A Push to Save Fed Credit Line That Rescued Muni-Bond Market

The Federal Reserve’s first intervention in America’s municipal-bond market is poised to end as it began: with pleas from states and cities to unleash the hundreds of billions of dollars it’s sitting on.

Just two borrowers -- Illinois and New York’s Metropolitan Transportation Authority -- have drawn on the central bank’s municipal lending program since it was announced in April, after a panicked stampede out of the bond market raised the risk that pandemic-hit governments would be unable to raise needed cash.

The interest penalties the Fed charged virtually ensured that few loans would be made as long as the market was functioning, leading some local officials to call for the rates to be cut. Yet the promise alone that the central bank was standing by to prevent another liquidity crisis was enough to send short-term interest rates in the market to almost zero, raising the risk that conditions could reverse if it’s not kept in place beyond its planned expiration at the end of December.

“I would hate for President-elect Biden to have to start all over,” said U.S. Representative Emanuel Cleaver, a Democrat from Missouri, who says the lending program should be extended. “We can begin to start with this problem right now.”

The current calm in the municipal-bond market belies the financial pressure on governments as another wave of the pandemic drives infections to new highs. With the resulting economic slowdown weighing on government tax collections, House Democrats sought to extend them aid in a proposed $2.2 trillion economic stimulus bill, though talks with Senate Republicans have made little headway since President Donald Trump’s electoral defeat.

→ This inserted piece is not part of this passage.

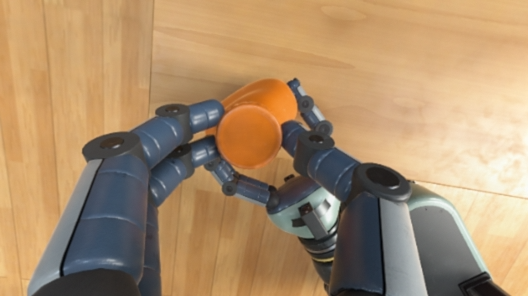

The failure to extend such aid may reinforce the case for keeping the Fed program in place. Citigroup Inc. municipal strategist Vikram Rai said that lending program should be extended to the end of 2021, noting in a report that municipal-debt prices can cheapen “quite irrationally” at times when investors pull back and that the Fed provides a cap on yields.

“If it’s not extended, we could see some weakness in the market,” he said in an interview.

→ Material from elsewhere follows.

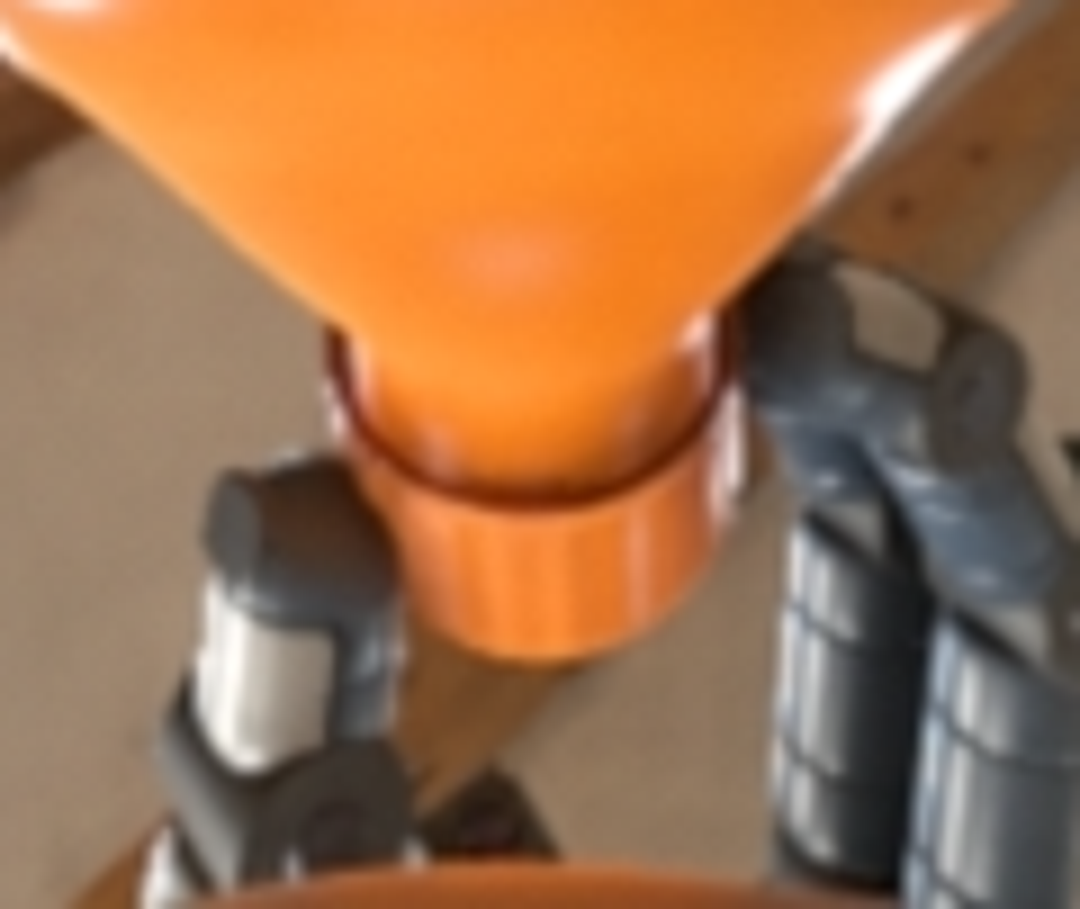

A Push to Save Fed Credit Line That Rescued Muni-Bond Market

Keeping it in place would require overcoming opposition from Republicans, some of whom have criticized the Democrats’ efforts to extend aid to local governments. Trump’s Treasury Department, which has reviewed amendments to the lending program, has also been opposed, according to information it provided last month to the Congressional Oversight Commission.

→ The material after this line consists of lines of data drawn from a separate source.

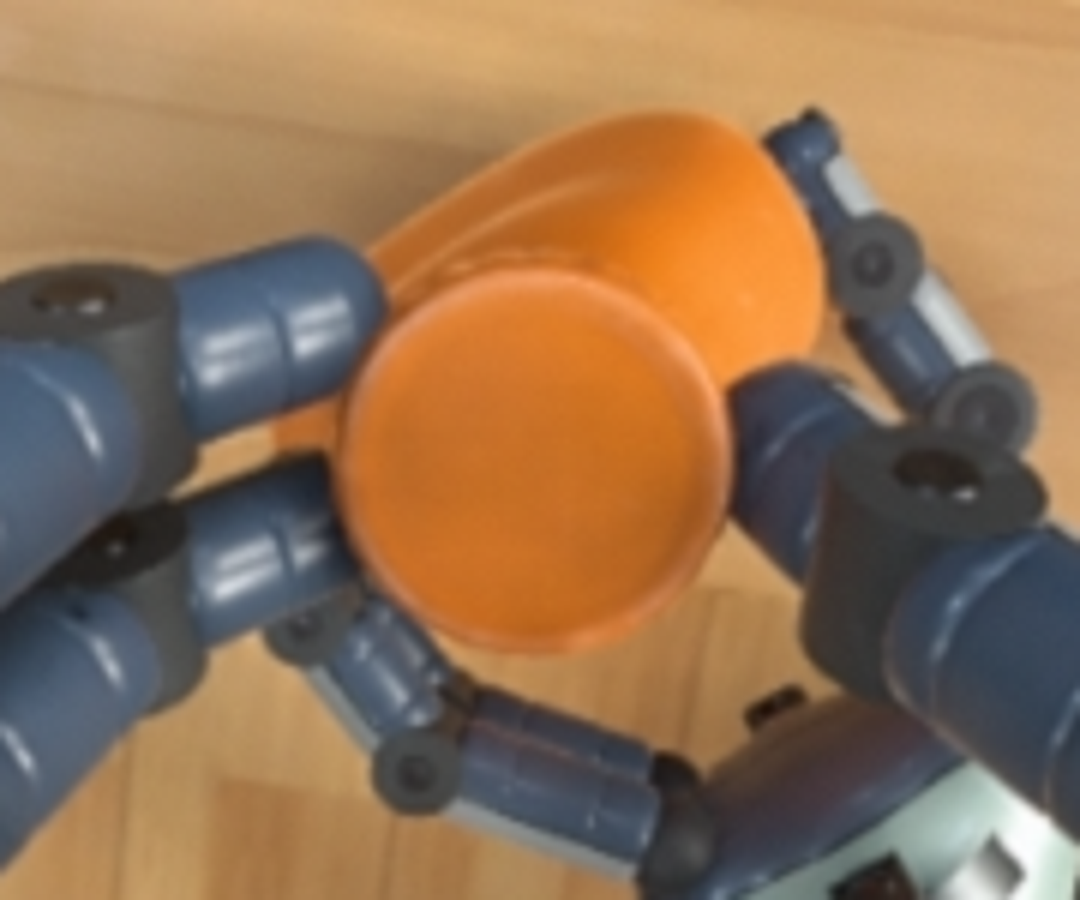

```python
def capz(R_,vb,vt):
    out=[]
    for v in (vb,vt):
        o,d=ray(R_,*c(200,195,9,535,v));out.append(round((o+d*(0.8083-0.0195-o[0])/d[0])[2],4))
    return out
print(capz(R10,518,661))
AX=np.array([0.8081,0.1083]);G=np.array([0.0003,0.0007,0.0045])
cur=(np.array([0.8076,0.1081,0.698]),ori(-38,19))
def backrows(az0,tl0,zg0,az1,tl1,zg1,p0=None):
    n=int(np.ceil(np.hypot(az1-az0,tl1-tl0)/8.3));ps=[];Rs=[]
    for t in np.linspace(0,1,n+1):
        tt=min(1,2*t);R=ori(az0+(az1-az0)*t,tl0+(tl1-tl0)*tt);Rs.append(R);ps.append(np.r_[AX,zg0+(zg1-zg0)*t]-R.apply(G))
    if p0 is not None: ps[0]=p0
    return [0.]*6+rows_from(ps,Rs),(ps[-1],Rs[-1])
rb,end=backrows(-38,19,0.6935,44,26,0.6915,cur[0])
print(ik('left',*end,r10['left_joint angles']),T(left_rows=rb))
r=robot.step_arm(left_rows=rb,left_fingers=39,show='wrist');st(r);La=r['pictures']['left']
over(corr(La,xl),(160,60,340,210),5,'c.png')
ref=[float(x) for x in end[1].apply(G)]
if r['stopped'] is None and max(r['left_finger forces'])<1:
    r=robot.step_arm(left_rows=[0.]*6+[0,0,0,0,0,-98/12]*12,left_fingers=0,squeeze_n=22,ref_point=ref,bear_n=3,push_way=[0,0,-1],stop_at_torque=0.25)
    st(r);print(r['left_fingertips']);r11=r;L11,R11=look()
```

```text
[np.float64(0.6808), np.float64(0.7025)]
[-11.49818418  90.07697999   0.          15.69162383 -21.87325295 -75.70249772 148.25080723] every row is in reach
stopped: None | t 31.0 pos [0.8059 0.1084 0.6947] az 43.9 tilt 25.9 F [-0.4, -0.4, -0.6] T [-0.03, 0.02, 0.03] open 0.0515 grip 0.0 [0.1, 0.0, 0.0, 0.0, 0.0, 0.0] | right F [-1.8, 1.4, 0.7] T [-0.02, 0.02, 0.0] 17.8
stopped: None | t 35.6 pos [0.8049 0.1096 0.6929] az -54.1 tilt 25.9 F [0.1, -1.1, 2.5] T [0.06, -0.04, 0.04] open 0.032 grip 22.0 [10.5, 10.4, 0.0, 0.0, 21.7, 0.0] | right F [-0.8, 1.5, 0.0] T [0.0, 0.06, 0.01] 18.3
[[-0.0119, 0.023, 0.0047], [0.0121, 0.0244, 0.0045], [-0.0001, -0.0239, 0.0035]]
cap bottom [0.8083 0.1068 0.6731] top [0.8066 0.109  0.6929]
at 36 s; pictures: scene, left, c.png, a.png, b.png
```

“There are many strong reasons that these programs should not be extended past year end,” said Pat Toomey, a Republican Senator who sits on the commission overseeing the Fed’s lending programs. “They were always intended just to serve that very discrete purpose of restoring functionality to our market. They were never meant to be a permanent tool in the toolbox of the Fed.”

The central bank and Treasury Department will decide together whether to extend the emergency lending facilities beyond the end of the year, Federal Reserve Vice Chairman Richard Clarida said in online discussion hosted by the Brookings Institution on Monday.

Delaware State Treasurer Colleen Davis said rolling it back would be premature. She said it’s important to keep the Fed’s credit line alive as Covid-19 cases spike. The state is expecting its finances to worsen next year, and there’s typically a lag before state and local tax collections reflect economic downturns.

“It’s very clear that we’re not out of the woods,” she said.

State and local governments have lobbied consistently since April for the Fed to loosen the reins of the program, with mixed success. In response to early feedback, the Fed increased the number of borrowers who were qualified to access it and in August cut the penalties it charged on loans. It also kept it in operation after its first scheduled end in September.

But market rates have remained significantly cheaper, with top-rated governments able to sell 3-month tax-exempt notes for yields of as little as 0.05% in August, according to Bloomberg’s benchmarks. The rates are only slightly higher now, holding around 0.13%.

As a result, governments are borrowing in the public market instead. Only Illinois, which is at risk of having its credit rating cut to junk, and New York’s Metropolitan Transportation Authority, the subway operator that’s dealing with a steep drop in revenue, have faced large enough penalties in the market to make it worthwhile to tap the Fed, according to central bank data posted this month.

That may not always remain the case. Suffolk County, New York Comptroller John M. Kennedy, a Republican, said his county is counting on the Fed as a potential buyer if it faces higher yields in the market when it moves to sell $100 million of debt this week.

He’s lobbying members of Congress, including Senator Chuck Schumer, the Senate Democratic leader, to keep the facility up and running into next year as officials try to plan for the financial impact of the pandemic.

“Municipal budgets are made on what’s known, not on what might happen,” he said.

©2020 Bloomberg L.P.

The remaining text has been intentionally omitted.